Cultivation, Manufacturing and Store licenses accounted for 91% of new licenses issued in 2024. The chart below shows that the ratio from 2024 barely changed in the first quarter.
The Grow licenses appear larger due to the reissued/renewed Oklahoma grow licenses that show up as new on the state sources. In this quarter there were no significant spikes for these three activities.
The Grow licenses appear larger due to the reissued/renewed Oklahoma grow licenses that show up as new on the state sources. In this quarter there were no significant spikes for these three activities.
Here is the Leaderboard by state for Q12025 with New York in the lead. This table includes all licensed activities:
New York’s newly issued license was from a variety of activities while all 248 of Oklahoma’s were for cultivation licenses.

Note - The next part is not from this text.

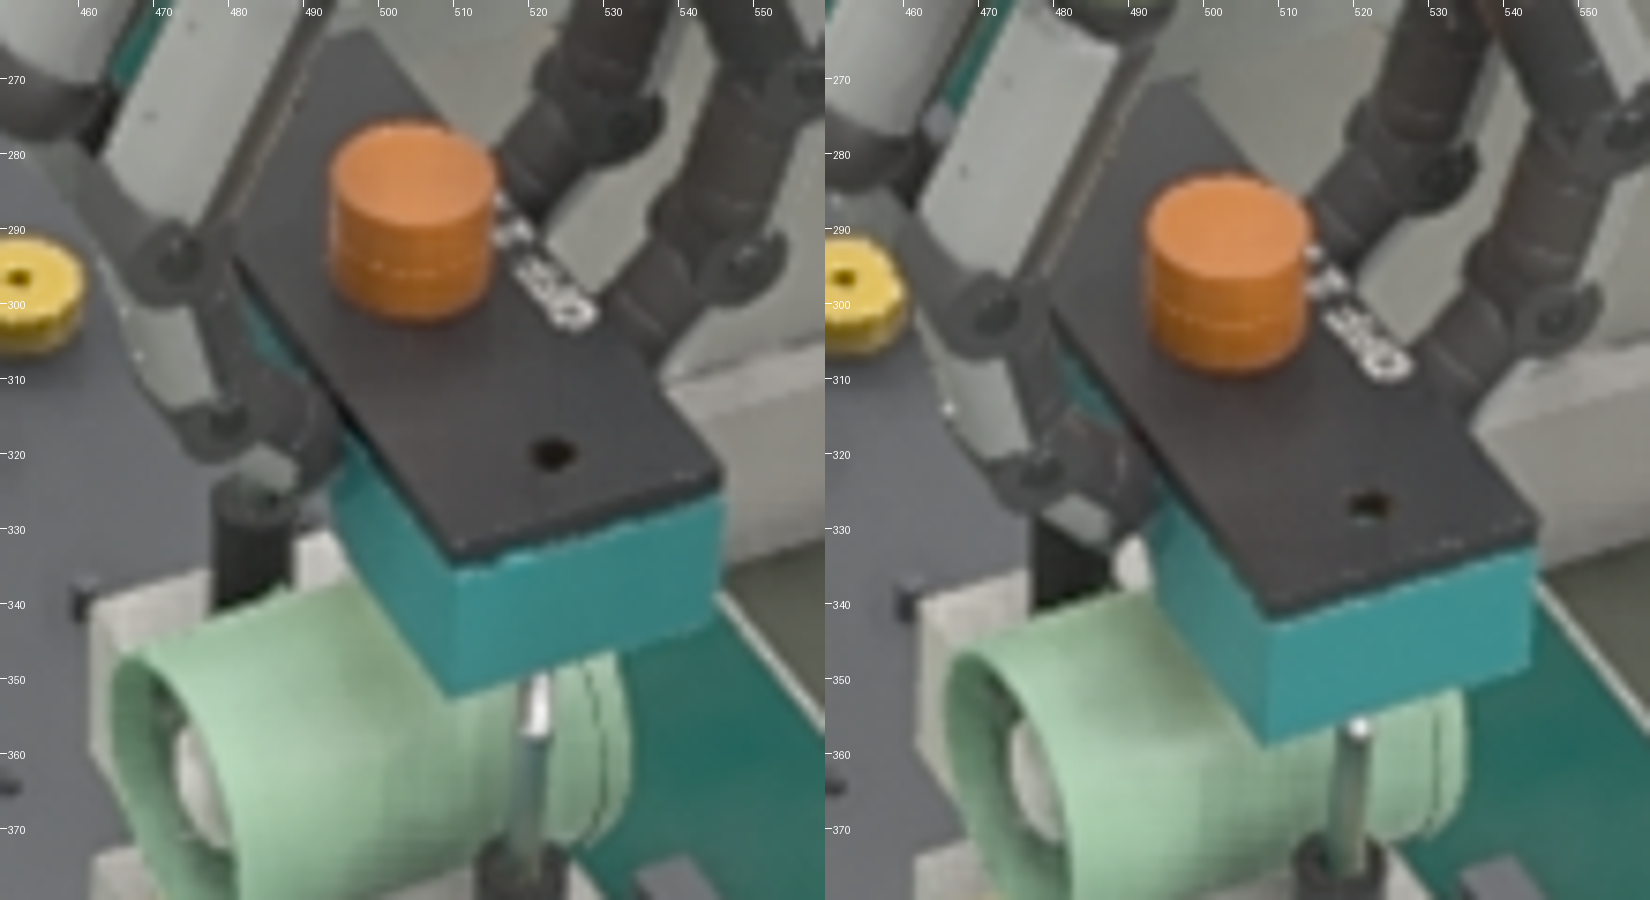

In looking at the number of facilities in the last twelve months for cultivation, stores, and manufacturing – the industry has been pretty flat on a national basis:
While there are many types of licenses in the cannabis ecosystem, cultivation, manufacturing and stores make up about 90% of the licenses issued – and they are universally licensed in all jurisdictions. In the next section we’ll look at these activities for Q1 2025.
Cultivation
The seed to sale value chain starts with plants in the ground and many observers and analysts track this license to gauge how the supply and price of cannabis will move. These licenses are the source of the oversupply that affects some states (Michigan) or undersupply (Connecticut).
There were 637 cultivation licenses issued in the quarter. If we ignore these 243 Oklahoma renewal licenses, that means the rest of the country only added 394 cultivation licenses.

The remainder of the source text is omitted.